Grayson Perry breitet sich in Vitamin T: Threads & Textiles in Contemporary Art (Phaidon)
Porters Einführung diskutiert auch den Einfluss mesoamerikanischer Textilien auf Künstler sowie die Rolle des Fadens während der hauptsächlich euro-amerikanischen feministischen Kunstbewegung als Werkzeug zur Entschlüsselung der Sexualpolitik. Abgesehen davon sind in dem Buch fast doppelt so viele Künstlerinnen wie Künstler vertreten.

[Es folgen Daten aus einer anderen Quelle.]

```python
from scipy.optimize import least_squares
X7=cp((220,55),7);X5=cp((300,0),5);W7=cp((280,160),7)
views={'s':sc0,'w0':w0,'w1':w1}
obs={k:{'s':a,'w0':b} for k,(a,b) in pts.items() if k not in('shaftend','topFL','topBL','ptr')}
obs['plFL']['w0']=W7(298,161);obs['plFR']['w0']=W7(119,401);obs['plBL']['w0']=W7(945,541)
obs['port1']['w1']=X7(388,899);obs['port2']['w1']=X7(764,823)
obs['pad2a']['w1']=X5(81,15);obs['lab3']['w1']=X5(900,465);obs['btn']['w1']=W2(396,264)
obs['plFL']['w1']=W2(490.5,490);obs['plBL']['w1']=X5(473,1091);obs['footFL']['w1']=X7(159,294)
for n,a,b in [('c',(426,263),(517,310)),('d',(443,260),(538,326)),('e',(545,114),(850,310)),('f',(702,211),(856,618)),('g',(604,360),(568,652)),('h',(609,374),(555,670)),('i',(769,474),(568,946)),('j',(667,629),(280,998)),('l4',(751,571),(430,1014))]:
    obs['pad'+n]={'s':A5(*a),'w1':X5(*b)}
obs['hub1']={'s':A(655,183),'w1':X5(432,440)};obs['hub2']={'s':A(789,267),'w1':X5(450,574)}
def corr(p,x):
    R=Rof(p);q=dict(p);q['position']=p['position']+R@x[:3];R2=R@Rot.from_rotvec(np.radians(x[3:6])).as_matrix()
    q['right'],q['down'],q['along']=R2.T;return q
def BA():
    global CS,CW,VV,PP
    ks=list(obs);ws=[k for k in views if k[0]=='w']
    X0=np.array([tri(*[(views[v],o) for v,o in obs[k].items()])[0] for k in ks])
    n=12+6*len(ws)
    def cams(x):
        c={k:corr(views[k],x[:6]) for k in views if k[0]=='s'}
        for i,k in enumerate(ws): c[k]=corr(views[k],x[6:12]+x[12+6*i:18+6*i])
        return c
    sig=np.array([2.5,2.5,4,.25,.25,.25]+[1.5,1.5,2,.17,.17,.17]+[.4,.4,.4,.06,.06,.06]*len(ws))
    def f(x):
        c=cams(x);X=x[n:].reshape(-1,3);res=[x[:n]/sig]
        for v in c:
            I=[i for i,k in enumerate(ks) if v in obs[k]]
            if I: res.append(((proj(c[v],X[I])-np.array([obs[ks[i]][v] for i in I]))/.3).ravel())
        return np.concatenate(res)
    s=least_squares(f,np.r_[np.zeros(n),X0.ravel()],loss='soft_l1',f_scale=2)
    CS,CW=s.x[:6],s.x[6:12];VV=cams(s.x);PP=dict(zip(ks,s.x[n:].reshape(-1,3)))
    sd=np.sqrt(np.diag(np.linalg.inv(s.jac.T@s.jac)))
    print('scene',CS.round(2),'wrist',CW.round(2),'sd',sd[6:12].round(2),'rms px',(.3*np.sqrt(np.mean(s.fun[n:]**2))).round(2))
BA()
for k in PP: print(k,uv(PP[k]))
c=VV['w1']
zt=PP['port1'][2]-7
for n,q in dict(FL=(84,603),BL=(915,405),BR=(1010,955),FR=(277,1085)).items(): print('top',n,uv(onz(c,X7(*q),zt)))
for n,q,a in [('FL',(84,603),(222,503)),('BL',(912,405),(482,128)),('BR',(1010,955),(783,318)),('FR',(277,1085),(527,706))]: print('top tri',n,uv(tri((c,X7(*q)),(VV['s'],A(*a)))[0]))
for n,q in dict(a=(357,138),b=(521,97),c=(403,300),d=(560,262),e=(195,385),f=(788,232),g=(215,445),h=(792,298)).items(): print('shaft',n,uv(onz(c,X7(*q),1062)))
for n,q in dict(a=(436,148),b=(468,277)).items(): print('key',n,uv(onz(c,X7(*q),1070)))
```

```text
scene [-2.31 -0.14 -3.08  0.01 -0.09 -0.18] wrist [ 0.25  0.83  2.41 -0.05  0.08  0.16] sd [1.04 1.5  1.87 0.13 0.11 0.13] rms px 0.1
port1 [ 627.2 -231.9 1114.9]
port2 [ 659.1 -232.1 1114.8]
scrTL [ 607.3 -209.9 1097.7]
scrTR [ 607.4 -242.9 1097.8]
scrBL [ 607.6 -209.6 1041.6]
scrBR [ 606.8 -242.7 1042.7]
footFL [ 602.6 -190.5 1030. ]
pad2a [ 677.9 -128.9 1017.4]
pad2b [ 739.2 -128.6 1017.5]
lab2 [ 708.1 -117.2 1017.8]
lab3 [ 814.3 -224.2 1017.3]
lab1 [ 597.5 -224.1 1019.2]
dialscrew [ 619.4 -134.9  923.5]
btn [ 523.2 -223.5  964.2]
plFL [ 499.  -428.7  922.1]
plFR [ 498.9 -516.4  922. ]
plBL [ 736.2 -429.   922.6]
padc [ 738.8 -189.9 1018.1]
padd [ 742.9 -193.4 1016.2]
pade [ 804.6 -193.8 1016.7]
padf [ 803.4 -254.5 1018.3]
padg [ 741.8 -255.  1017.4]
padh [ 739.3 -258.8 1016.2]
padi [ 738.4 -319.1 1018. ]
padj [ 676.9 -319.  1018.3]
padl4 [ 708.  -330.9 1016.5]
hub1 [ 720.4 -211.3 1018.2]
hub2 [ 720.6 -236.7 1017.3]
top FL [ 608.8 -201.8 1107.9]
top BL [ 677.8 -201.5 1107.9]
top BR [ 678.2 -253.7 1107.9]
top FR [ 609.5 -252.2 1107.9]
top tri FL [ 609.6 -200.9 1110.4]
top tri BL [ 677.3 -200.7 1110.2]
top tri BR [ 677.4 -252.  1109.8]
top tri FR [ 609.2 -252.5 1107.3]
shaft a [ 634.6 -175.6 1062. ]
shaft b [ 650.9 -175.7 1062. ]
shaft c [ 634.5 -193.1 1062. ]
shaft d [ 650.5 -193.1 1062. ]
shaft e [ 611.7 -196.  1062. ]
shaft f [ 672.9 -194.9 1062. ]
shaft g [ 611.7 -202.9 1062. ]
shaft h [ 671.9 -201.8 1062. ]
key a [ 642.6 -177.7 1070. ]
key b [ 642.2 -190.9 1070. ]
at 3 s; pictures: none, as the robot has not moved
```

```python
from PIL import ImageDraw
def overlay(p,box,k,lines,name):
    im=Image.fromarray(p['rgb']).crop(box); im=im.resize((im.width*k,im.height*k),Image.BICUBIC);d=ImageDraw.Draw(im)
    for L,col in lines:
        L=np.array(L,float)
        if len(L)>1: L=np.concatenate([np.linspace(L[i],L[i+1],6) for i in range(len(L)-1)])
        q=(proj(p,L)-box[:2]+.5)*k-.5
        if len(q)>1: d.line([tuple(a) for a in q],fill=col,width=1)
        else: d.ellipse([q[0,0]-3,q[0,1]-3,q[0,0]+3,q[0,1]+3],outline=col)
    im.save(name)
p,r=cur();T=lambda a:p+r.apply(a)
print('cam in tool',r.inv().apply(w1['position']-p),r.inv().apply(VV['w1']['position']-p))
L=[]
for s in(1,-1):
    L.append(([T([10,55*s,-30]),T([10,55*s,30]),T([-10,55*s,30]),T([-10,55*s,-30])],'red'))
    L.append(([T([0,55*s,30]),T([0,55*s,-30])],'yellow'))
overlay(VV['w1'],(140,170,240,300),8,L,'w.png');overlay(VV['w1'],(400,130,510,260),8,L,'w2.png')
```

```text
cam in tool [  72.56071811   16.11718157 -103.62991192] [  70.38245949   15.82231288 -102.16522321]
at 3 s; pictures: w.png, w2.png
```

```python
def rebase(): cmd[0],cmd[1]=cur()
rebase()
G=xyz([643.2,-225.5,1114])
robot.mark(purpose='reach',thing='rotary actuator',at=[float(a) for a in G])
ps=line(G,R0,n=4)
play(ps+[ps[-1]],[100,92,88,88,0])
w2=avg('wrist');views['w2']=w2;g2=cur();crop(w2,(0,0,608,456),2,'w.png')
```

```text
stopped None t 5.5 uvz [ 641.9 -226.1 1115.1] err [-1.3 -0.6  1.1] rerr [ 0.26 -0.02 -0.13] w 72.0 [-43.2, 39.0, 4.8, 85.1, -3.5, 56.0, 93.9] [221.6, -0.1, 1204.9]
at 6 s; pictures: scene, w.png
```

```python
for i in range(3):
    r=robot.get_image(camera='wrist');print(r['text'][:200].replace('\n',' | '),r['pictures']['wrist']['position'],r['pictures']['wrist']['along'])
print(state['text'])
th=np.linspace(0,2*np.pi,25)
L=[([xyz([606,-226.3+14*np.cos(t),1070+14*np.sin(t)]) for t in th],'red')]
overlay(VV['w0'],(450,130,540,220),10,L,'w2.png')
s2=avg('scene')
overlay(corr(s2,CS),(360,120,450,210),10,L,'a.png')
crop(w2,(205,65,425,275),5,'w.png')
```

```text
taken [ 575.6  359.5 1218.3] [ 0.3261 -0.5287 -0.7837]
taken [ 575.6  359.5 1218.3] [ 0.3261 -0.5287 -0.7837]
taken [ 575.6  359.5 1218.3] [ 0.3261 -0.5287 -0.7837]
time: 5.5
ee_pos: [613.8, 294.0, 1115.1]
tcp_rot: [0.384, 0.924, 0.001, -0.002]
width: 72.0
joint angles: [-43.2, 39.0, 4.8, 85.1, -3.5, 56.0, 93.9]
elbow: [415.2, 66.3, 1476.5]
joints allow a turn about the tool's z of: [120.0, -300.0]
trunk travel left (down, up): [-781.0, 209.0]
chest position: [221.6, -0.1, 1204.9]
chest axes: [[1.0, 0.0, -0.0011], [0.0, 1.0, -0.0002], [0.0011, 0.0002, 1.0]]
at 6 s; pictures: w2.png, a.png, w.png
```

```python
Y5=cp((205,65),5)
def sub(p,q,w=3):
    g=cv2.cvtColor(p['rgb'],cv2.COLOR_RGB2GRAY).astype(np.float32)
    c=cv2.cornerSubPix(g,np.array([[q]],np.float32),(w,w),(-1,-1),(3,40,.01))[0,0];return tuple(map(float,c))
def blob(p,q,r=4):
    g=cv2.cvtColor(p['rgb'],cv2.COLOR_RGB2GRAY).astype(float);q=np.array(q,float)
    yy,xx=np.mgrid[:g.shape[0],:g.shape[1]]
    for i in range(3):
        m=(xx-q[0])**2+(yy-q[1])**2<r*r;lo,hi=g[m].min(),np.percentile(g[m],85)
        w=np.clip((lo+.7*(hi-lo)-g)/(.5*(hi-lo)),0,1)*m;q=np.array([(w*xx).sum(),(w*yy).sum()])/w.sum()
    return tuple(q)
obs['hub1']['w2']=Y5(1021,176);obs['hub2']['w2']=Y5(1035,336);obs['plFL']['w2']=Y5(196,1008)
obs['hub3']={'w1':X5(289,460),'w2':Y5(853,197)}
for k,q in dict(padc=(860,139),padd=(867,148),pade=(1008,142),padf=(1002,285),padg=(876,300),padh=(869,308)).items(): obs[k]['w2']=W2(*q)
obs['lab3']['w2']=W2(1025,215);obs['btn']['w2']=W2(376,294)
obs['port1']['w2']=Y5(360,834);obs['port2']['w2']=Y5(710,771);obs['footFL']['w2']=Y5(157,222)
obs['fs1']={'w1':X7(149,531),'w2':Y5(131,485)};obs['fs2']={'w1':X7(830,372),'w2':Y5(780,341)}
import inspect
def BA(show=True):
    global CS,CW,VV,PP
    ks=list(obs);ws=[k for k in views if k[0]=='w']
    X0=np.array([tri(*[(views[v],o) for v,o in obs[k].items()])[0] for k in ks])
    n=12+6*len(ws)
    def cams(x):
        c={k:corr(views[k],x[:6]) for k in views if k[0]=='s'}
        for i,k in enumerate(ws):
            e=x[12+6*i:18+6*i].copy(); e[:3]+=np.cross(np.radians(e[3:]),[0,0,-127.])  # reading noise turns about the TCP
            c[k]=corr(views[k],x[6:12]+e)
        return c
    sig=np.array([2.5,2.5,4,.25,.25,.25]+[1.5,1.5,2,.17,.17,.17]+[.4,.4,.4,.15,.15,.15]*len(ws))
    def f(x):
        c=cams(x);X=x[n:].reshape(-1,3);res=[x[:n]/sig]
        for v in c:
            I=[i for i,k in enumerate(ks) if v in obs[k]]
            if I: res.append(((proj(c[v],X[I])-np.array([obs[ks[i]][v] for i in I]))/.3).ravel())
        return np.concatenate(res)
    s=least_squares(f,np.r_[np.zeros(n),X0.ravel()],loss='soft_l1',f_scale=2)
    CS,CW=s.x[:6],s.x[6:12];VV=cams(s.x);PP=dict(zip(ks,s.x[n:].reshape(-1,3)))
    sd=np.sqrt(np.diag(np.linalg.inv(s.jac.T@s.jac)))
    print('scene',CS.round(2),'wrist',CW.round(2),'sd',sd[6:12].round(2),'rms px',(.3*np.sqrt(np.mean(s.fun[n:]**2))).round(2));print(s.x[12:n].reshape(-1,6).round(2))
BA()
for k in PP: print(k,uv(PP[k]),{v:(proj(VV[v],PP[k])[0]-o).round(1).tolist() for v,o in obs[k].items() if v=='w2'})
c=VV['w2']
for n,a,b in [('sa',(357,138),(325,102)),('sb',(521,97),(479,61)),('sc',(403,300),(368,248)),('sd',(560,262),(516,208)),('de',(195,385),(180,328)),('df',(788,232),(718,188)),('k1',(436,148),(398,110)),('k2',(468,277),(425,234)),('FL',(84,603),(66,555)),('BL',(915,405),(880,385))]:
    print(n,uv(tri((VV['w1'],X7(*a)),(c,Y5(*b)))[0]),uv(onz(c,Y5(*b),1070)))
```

Während viele von uns dies normalerweise begrüßen würden, da gewissenhafte Museen und Kunstwissenschaftler versuchen, weibliche Künstler wieder in die Kunstgeschichte aufzunehmen, trägt dieses Verhältnis von Frauen zu Männern wenig dazu bei, Stereotypen zu untergraben, die Textilien als eine weibliche Beschäftigung einstufen. In Anbetracht dessen gibt es noch eine bemerkenswerte Auslassung in diesem Band: Judy Chicago, die für ihr Birth Project (1980-85) mit über 150 Handarbeiterinnen zusammenarbeitete. Vor allem wegen ihrer Bekanntheit wäre es naheliegend gewesen, Chicago in den Band aufzunehmen.
Die Einleitung von Porter ist zwar informativ und ansprechend, doch hätten zusätzliche Aufsätze eine gründlichere Analyse der Entwicklungen bei der Verwendung von Textilien durch moderne und zeitgenössische Künstler bieten können, zumal die Unterscheidung zwischen Kunst und Kunsthandwerk zunehmend verschwimmt. Zusätzliche Essays hätten auch einen Vergleich darüber anstellen können, wie sich die Verwendung von Textilien in den verschiedenen Regionen unterscheidet – oder auch nicht.
Do Ho Sun breitet sich in Vitamin T: Threads & Textiles in Contemporary Art (Phaidon)
Vitamin T ist stark in seiner Auswahl von Künstlern, die alle Ecken des Globus umspannt und die Berichterstattung über Figuren aus Euroamerika, Afrika, Asien und Südamerika fast gleichmäßig verteilt. Nach den jüngsten Blockbuster-Ausstellungen wie Anni Albers: Weaving Magic in der Tate Modern ist dieses Buch ein zeitgemäßer Beitrag zur Aufhebung der Trennung zwischen Kunst und Handwerk. Obwohl die Essays die Praxis der einzelnen Künstler nur oberflächlich behandeln, bieten die Bilder (es gibt 420 Farbabbildungen) eine wichtige Informationsquelle für die Kontextualisierung und Darstellung textilbasierter Kunst im 20. und 21. Jahrhundert.
Vitamin T: Threads & Textiles in Contemporary Art (2019) ist bei Phaidon erschienen und bei Amazon und anderen Online-Händlern erhältlich.